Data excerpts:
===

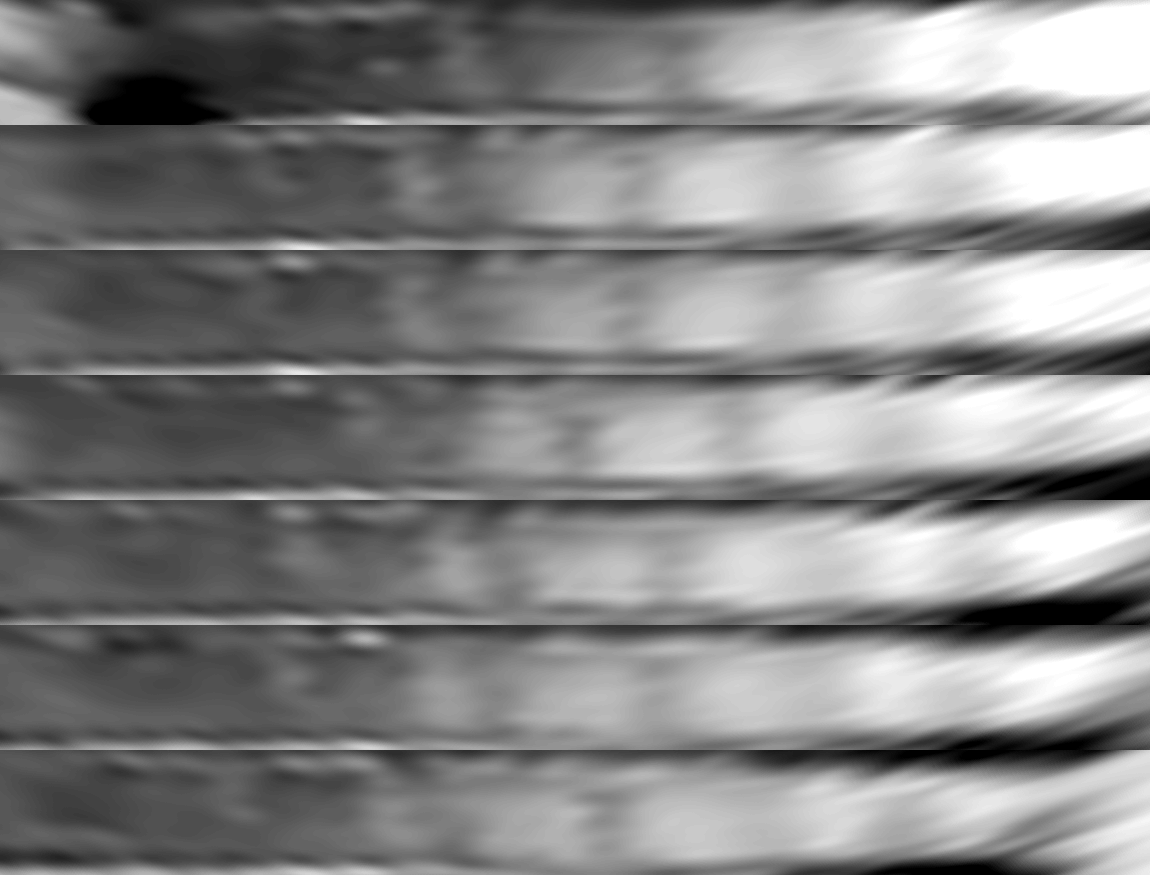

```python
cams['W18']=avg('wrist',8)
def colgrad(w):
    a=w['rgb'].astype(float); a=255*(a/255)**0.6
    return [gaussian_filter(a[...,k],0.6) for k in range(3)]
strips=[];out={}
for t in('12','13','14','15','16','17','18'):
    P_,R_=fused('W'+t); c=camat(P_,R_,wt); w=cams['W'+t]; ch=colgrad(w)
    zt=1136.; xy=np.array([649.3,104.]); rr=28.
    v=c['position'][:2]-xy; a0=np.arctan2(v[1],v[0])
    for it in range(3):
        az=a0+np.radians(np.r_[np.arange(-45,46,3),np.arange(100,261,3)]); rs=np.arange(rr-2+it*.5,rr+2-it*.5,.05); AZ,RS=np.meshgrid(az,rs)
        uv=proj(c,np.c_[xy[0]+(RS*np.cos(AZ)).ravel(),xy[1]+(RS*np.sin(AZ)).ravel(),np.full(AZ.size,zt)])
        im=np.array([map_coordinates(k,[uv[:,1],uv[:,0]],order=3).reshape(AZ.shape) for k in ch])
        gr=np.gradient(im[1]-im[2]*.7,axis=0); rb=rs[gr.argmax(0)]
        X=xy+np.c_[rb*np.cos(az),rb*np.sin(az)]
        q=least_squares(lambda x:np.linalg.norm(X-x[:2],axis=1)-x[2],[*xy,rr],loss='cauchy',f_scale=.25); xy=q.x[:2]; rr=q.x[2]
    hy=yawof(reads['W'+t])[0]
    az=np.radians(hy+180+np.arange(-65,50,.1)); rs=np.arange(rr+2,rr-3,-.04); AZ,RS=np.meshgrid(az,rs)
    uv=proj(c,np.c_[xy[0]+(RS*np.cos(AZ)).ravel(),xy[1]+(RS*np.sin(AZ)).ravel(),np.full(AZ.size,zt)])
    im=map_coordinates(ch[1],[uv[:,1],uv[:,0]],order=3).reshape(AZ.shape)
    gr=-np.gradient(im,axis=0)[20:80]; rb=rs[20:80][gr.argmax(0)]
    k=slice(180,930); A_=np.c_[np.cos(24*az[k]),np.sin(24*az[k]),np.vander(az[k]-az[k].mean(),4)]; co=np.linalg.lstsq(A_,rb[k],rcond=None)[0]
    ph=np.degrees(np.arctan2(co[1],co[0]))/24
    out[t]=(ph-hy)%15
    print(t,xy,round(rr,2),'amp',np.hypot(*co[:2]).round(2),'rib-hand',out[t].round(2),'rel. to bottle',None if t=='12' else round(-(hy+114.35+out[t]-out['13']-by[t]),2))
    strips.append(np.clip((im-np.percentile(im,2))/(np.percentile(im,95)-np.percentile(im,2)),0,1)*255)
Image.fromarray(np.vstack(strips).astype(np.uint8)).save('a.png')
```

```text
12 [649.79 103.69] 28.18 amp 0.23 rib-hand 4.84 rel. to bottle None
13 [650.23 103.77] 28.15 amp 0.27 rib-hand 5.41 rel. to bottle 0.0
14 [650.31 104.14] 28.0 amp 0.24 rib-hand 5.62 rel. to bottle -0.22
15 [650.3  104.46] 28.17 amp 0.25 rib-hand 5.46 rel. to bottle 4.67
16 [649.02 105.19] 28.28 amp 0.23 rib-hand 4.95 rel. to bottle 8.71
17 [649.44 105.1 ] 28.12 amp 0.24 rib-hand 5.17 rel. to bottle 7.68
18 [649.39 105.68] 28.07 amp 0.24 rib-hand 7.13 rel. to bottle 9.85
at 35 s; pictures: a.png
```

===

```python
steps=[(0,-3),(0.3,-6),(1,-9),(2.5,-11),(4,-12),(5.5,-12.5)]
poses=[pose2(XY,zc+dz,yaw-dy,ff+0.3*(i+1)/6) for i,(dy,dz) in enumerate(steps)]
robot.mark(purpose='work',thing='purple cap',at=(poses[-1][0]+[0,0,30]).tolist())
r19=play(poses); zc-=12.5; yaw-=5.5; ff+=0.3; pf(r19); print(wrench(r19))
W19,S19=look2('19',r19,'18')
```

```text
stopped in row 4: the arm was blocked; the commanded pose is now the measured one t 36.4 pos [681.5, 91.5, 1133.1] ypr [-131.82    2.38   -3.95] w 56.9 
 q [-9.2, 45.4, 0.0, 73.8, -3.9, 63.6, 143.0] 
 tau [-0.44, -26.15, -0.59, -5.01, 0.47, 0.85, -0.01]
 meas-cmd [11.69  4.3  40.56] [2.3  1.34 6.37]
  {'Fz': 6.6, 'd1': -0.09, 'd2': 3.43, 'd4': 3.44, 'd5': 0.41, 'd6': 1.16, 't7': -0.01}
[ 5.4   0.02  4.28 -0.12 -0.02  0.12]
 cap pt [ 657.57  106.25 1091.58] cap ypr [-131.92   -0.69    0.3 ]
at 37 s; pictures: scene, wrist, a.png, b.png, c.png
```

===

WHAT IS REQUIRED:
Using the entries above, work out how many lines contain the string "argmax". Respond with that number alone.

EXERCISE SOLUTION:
2